Indian healthcare industry portrays contrasting pictures in metro cities and rural areas: Deloitte chief
Indian healthcare industry is now portraying a contrasting picture. On the one hand, there is the presence of corporate hospitals in the metro cities, while on the other hand there is the grossly inadequate health infrastructure in the rural areas of the country.
Although the Indian health care industry is on a robust growth phase and expected to touch US$ 250 billion by 2020, the growth has been lopsided and restricted to urban regions. Only 13 per cent of the rural population has access to a primary healthcare centre and 9.6 per cent to a hospital. The infrastructure to cater to the burgeoning demand falls short on various parameters including availability of hospital beds, physicians, extent of government spending on healthcare.
This limited supply is also skewed in favour of the metros and big cities while, small towns and rural India face a huge shortage making them rely almost entirely on the government health infrastructure, which is severely strained, Charu Sehgal, senior director, Deloitte Touche Tohmatsu India Private Limited told Pharmabiz.
The government healthcare expenditure is lowest in the world at 0.9 per cent and the private spending is highest among the BRIC (Brazil, Russia, India and China) countries.

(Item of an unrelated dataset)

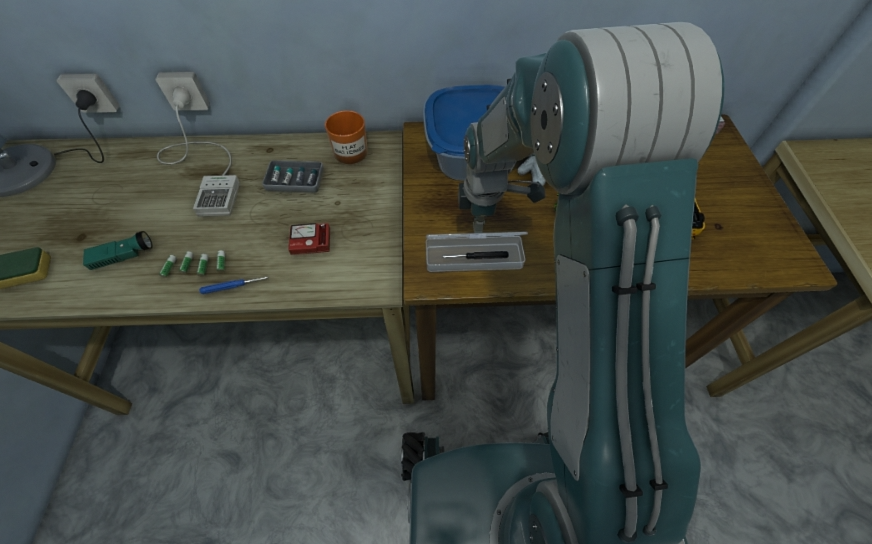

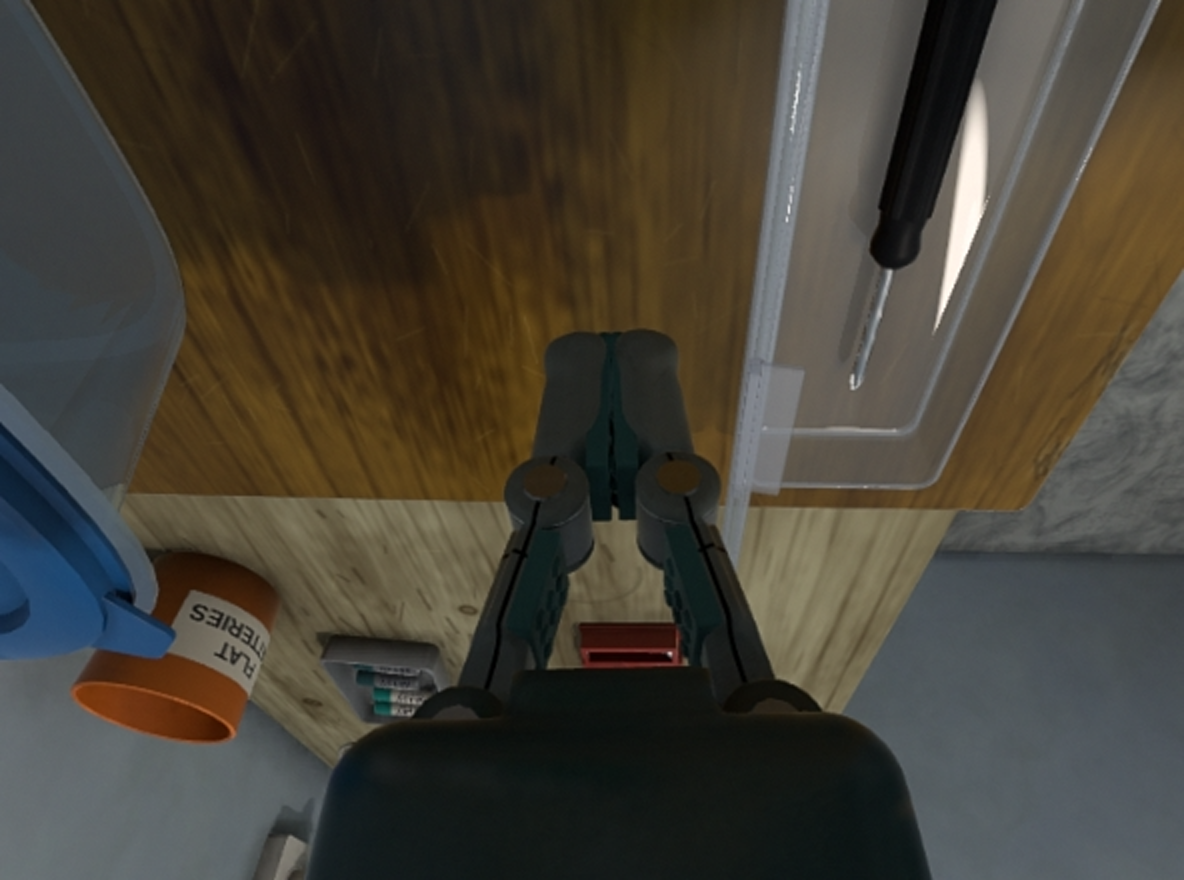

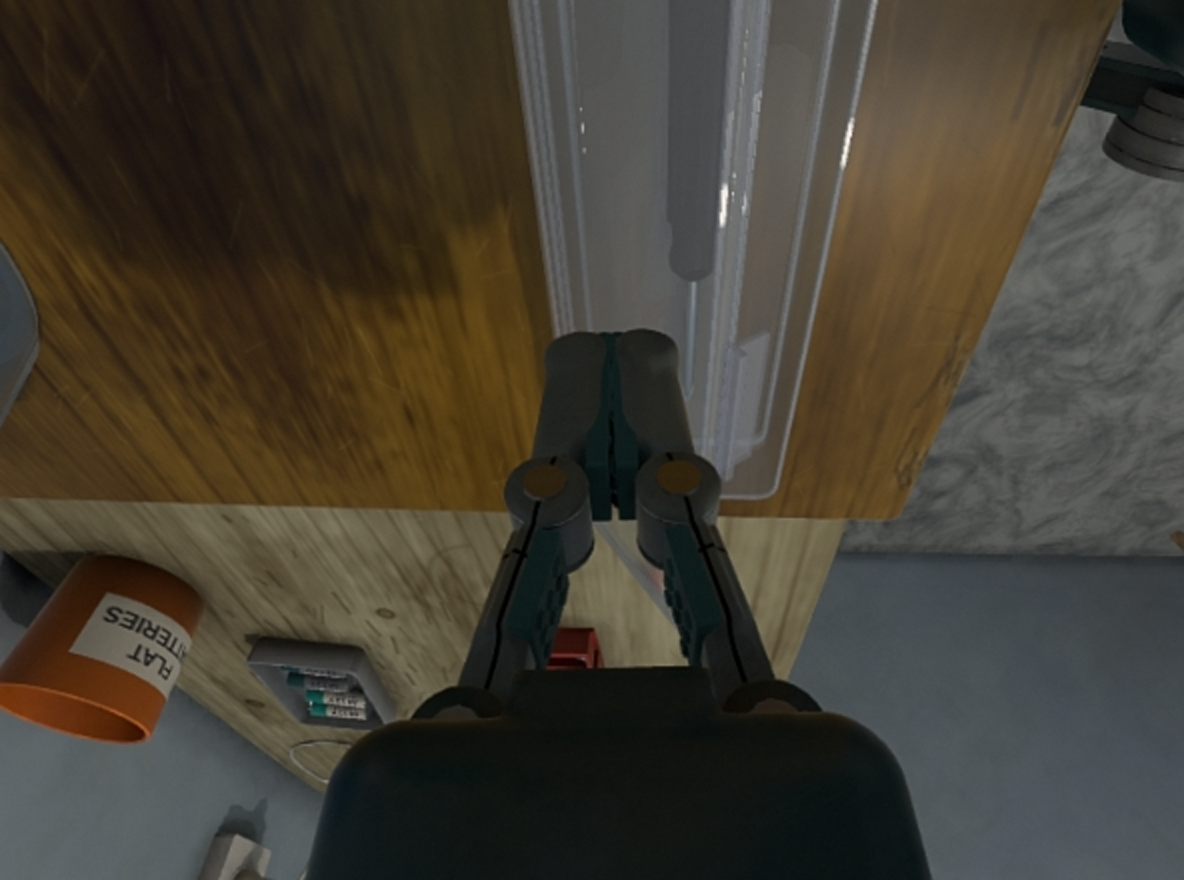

“The biggest challenge before healthcare providers is to increase quality supply while at the same time ensure that it is affordable to patients in the economically backward category,” she added.
Related to this, the challenge is to increase and improve availability and reach of healthcare services. It is also important to address the affordability for patients with innovative health financing mechanisms and ensure quality care adhering to ethically appropriate guidelines, she added.
The industry is also coping with the challenge of having to balance the inherent high investment in healthcare delivery by bringing in operational efficiencies and cost optimization.
The shortage of adequately trained human resources covering doctors, nurses and paramedics is likely to be a huge bottleneck in growth of this sector, she pointed out. However recent trends witnessed include frugal innovations to reduce cost and harness innovative technology to enhance mobile health. Efforts by the government through social insurance can improve availability of healthcare through various public-private partnerships, stated Sehgal.
While the sector is attracting investments from venture capitalists and private equity firms, funding has been selective and backed by prudent due-diligence. The potential as well as the need for large investments required to bridge the demand-supply gap makes the health sector an attractive option for PEs and VCs.
However, value creation in health delivery is time-consuming making the investment ‘relatively longer-term’ for it to yield attractive returns and remain sustainable. In fact, PE and VC investments have been forthcoming across the healthcare value chain covering providers, medical technology companies, diagnostics and pharmaceuticals. These have been backed by a strong business and growth strategy, financial transparency and quality of leadership, stated Sehgal.